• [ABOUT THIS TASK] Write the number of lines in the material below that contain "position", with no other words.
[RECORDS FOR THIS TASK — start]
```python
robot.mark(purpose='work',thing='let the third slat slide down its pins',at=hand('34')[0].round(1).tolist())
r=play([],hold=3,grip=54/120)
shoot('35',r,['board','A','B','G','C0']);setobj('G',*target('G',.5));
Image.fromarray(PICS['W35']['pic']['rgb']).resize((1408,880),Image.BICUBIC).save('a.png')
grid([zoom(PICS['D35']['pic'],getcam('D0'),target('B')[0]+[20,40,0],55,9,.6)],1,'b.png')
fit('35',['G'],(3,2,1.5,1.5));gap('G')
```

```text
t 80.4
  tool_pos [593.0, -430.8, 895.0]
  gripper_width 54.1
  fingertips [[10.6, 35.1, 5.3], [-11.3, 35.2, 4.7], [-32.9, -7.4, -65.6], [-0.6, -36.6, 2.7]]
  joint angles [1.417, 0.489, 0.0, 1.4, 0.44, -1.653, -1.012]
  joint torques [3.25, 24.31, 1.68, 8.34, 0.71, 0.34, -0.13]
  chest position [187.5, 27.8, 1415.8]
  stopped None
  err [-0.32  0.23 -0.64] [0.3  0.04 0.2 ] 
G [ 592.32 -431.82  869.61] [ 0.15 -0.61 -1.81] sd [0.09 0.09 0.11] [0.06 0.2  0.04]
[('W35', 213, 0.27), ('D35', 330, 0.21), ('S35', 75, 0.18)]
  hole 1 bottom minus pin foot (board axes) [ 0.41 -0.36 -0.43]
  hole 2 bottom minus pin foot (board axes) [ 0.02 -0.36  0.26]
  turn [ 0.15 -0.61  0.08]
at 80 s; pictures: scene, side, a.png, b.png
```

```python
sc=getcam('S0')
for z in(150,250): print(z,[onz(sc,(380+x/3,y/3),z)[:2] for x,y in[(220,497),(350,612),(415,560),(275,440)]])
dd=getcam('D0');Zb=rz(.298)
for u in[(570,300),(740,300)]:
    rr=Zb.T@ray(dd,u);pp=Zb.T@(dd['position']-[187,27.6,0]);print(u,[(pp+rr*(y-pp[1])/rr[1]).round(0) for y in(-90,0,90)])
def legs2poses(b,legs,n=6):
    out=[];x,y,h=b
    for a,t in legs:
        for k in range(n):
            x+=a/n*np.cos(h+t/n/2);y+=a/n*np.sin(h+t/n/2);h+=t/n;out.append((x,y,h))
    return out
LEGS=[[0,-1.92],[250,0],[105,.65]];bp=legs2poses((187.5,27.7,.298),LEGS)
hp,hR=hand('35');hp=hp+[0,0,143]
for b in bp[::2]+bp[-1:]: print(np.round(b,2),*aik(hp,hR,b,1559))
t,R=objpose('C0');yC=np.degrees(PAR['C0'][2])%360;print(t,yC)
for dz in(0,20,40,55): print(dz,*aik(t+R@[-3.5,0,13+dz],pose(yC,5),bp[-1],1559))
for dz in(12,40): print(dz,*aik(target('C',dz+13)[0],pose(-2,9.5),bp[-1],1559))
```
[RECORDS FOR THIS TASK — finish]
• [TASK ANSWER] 2